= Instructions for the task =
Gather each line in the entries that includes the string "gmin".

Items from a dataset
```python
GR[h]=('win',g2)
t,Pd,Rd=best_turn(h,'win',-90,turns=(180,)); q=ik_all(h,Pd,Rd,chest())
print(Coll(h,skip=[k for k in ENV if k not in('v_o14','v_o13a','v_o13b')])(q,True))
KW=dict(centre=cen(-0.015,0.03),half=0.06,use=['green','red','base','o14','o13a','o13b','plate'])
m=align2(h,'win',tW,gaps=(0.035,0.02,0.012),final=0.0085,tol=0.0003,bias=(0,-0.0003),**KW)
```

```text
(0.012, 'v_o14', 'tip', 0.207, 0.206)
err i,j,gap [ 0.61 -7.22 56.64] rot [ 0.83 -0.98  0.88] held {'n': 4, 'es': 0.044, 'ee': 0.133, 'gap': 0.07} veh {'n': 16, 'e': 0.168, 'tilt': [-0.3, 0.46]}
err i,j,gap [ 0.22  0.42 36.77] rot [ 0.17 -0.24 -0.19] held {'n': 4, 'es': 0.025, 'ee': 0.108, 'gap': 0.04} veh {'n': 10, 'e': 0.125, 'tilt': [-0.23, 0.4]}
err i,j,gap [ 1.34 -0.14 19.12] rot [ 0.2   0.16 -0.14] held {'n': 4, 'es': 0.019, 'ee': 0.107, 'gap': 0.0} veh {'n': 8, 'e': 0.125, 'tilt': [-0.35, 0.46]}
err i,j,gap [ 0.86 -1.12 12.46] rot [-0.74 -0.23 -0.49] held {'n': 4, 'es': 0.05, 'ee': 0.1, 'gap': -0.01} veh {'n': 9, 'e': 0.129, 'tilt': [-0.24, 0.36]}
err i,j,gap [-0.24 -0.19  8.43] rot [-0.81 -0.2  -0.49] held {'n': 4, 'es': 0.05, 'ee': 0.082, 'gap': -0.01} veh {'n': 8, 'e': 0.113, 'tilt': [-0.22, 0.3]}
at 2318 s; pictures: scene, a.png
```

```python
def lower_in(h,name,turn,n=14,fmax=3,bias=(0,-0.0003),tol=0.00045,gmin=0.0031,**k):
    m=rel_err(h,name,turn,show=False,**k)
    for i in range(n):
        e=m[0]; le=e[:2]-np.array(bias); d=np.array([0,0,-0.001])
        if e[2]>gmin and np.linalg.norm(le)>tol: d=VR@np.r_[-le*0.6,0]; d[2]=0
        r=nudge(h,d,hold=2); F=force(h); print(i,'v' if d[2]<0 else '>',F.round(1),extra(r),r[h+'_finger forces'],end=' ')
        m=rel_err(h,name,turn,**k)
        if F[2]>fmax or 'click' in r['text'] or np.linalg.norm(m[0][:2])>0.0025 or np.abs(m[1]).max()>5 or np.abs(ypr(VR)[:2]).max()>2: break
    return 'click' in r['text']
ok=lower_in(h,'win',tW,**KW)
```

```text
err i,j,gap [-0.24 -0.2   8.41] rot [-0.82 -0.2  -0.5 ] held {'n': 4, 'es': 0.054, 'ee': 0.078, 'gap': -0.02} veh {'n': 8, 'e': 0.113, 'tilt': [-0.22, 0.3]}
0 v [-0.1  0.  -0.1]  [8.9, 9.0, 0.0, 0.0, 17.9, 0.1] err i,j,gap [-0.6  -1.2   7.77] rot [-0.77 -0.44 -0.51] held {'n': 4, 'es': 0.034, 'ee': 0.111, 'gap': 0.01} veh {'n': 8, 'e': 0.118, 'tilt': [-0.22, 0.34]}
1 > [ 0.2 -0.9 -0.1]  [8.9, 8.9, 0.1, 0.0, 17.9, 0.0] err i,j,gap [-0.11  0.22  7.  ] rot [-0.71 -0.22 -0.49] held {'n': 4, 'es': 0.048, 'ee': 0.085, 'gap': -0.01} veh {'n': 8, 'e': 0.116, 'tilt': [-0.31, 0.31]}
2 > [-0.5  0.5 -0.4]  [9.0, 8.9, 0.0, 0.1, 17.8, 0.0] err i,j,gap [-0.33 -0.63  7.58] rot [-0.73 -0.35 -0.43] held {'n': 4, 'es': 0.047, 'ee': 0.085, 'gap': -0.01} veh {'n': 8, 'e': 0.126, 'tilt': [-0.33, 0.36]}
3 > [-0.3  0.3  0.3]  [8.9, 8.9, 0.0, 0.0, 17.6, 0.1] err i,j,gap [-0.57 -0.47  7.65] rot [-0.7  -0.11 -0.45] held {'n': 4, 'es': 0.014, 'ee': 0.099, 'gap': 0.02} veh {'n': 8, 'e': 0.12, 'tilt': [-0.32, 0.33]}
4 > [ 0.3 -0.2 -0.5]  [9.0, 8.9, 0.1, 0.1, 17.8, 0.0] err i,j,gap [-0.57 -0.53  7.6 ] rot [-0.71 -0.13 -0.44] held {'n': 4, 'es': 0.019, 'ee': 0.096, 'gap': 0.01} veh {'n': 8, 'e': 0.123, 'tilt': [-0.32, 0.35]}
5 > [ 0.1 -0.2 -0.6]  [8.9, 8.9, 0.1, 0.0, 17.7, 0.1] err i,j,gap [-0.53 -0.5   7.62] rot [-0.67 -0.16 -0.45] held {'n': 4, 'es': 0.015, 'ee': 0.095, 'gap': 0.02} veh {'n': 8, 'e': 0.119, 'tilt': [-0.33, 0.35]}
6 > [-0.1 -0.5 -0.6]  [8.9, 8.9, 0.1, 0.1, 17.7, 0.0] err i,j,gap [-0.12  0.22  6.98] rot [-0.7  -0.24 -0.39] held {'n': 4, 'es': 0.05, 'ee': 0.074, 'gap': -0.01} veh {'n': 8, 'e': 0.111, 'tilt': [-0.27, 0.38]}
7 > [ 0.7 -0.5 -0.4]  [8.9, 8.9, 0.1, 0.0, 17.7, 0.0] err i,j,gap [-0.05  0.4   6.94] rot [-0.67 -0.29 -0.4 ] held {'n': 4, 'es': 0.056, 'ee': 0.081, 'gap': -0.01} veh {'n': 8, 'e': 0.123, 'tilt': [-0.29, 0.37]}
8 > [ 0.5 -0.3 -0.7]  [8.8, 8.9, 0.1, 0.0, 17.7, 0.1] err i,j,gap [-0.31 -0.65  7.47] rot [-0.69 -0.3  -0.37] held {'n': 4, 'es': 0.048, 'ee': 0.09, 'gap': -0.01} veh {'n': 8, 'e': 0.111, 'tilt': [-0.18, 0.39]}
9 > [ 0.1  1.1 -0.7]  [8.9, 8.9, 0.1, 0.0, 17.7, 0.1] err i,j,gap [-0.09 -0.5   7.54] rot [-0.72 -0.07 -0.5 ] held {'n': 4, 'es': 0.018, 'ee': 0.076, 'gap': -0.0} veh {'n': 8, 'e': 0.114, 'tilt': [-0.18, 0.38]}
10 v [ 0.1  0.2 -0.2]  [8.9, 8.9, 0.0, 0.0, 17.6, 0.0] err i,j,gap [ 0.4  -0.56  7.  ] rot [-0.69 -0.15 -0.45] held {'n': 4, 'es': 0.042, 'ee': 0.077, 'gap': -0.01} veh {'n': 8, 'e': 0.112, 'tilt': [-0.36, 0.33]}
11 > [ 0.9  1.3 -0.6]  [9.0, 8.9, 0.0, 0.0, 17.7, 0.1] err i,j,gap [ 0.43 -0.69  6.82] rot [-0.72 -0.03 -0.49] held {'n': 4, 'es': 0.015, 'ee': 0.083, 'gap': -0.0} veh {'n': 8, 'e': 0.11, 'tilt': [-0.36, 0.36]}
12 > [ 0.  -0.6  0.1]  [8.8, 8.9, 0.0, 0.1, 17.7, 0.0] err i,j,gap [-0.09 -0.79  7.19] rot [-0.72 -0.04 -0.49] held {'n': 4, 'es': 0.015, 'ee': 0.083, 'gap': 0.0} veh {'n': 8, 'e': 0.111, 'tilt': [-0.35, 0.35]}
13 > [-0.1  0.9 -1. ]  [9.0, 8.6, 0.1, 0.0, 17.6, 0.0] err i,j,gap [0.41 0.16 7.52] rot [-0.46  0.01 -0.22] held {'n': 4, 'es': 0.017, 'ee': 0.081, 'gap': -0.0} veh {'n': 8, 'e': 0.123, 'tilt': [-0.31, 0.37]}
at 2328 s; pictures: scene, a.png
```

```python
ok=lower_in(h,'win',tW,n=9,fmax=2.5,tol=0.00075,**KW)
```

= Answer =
def lower_in(h,name,turn,n=14,fmax=3,bias=(0,-0.0003),tol=0.00045,gmin=0.0031,**k):
        if e[2]>gmin and np.linalg.norm(le)>tol: d=VR@np.r_[-le*0.6,0]; d[2]=0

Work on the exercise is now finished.